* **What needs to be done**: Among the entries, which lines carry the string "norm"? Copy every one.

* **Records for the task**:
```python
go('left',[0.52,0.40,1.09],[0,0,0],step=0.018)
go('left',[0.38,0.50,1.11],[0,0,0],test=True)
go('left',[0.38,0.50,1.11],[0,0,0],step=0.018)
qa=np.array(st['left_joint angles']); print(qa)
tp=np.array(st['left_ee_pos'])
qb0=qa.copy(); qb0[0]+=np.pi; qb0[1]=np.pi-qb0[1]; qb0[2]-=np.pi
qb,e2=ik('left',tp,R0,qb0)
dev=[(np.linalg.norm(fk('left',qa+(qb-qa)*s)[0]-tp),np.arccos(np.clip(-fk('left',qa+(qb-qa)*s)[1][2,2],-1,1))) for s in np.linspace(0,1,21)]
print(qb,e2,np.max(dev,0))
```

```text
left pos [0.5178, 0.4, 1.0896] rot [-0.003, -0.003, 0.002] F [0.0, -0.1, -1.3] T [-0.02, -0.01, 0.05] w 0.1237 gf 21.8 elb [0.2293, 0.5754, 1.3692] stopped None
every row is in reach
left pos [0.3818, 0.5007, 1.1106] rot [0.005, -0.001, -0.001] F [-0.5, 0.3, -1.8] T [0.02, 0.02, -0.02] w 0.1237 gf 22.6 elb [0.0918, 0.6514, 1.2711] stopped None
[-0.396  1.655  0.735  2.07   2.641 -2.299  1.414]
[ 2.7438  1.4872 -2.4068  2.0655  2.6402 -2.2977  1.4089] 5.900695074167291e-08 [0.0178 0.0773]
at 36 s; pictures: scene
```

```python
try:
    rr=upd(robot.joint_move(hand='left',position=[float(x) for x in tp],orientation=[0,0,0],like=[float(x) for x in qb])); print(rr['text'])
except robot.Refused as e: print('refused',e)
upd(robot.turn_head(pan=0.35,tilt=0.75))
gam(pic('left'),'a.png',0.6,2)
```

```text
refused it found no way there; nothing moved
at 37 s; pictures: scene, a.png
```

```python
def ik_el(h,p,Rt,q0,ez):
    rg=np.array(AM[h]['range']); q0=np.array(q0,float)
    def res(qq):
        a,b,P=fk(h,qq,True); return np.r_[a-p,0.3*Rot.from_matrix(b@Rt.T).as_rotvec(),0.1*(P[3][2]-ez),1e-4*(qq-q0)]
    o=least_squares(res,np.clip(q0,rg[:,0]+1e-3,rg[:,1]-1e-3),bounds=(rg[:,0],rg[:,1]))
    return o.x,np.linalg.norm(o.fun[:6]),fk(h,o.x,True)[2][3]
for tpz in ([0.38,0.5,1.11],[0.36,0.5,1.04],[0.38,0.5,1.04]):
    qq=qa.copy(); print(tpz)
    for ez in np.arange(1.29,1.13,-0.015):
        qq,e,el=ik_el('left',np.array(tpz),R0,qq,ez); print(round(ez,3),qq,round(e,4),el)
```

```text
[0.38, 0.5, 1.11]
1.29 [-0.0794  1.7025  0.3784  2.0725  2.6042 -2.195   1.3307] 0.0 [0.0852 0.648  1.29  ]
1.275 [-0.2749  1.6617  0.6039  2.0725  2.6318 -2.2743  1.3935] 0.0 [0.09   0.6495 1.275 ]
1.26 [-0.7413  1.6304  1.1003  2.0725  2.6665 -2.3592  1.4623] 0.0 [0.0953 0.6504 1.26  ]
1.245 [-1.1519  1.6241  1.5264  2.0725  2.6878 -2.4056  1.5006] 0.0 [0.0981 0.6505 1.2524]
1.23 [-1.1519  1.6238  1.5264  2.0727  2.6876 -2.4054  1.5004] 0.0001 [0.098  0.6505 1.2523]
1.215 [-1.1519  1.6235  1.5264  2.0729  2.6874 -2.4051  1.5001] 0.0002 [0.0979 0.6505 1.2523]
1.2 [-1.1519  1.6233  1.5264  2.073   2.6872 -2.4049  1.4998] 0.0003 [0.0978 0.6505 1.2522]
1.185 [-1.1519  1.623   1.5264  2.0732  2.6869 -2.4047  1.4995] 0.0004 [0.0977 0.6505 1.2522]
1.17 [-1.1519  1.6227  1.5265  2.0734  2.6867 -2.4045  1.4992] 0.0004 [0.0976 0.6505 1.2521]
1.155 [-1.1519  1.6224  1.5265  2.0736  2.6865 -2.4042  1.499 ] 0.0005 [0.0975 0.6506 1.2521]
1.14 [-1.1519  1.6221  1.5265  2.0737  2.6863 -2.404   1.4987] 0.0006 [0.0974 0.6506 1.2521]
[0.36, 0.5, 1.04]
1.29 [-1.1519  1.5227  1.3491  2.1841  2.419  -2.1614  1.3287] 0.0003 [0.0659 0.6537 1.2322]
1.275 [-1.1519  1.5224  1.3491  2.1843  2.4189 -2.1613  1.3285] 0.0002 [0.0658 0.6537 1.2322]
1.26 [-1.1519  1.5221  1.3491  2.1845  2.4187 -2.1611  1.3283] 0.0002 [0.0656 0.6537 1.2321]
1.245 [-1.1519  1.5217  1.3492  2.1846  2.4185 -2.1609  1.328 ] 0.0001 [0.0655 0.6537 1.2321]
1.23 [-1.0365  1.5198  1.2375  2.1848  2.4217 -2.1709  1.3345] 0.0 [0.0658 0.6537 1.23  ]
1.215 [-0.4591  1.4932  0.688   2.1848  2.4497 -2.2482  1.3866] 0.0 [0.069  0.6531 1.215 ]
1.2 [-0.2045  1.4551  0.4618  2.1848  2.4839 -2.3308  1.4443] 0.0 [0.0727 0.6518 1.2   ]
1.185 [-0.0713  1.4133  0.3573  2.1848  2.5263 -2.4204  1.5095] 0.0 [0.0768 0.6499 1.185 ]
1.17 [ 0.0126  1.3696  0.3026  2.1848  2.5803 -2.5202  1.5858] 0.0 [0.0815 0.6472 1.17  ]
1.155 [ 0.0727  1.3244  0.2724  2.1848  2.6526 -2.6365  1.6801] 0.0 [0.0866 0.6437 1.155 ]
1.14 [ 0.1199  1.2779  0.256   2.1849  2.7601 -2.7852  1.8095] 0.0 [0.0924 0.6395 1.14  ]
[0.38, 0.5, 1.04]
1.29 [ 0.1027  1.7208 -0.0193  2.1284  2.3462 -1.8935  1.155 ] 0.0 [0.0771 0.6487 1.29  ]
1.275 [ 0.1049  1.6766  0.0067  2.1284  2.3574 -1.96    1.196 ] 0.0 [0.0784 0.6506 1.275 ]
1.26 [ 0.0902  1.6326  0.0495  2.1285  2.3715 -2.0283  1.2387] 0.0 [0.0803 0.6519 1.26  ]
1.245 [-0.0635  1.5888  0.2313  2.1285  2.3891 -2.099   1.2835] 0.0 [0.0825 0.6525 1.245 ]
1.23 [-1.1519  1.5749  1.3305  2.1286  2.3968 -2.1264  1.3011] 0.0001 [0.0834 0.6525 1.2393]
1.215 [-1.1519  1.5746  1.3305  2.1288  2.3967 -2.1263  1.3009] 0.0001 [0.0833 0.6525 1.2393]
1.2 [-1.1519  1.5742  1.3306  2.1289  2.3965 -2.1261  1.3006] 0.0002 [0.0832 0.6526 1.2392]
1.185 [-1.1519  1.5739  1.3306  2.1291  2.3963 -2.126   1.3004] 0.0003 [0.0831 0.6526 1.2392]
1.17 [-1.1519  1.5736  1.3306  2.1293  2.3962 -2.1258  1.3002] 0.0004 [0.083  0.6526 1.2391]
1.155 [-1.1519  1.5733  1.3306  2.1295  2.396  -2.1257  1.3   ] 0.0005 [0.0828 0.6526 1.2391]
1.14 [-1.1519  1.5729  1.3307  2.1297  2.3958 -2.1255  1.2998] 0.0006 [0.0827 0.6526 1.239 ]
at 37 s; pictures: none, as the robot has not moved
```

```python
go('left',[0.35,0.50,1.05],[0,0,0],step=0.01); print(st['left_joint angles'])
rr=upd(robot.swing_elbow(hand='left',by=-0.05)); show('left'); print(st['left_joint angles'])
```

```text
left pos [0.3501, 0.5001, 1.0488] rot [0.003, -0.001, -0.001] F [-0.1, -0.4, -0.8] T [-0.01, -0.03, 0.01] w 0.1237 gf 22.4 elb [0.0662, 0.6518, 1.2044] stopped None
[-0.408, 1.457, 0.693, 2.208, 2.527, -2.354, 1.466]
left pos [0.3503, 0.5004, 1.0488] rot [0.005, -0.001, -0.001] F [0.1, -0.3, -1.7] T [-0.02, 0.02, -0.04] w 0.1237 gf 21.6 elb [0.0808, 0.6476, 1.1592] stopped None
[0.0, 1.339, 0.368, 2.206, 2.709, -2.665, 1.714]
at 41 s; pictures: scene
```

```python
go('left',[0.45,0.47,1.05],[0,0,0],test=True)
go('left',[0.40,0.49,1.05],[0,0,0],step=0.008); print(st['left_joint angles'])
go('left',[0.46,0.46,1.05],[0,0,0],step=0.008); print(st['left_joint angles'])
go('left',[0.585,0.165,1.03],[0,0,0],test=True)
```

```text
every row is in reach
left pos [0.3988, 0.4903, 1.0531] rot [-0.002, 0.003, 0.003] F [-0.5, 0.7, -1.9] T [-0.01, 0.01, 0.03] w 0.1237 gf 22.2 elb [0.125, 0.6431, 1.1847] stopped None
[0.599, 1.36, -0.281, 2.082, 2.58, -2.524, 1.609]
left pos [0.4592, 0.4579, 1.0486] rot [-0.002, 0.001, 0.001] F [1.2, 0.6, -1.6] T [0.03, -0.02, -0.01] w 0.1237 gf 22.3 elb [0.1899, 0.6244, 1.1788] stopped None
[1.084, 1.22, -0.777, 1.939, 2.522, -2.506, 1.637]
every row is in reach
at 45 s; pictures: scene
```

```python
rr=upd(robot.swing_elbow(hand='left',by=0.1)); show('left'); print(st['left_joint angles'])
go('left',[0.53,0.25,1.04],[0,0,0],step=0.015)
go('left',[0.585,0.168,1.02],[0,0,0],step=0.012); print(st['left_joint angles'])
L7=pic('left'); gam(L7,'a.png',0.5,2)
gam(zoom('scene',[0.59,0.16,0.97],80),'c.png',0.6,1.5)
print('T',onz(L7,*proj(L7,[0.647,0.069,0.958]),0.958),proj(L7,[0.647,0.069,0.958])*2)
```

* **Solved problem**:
dev=[(np.linalg.norm(fk('left',qa+(qb-qa)*s)[0]-tp),np.arccos(np.clip(-fk('left',qa+(qb-qa)*s)[1][2,2],-1,1))) for s in np.linspace(0,1,21)]
    return o.x,np.linalg.norm(o.fun[:6]),fk(h,o.x,True)[2][3]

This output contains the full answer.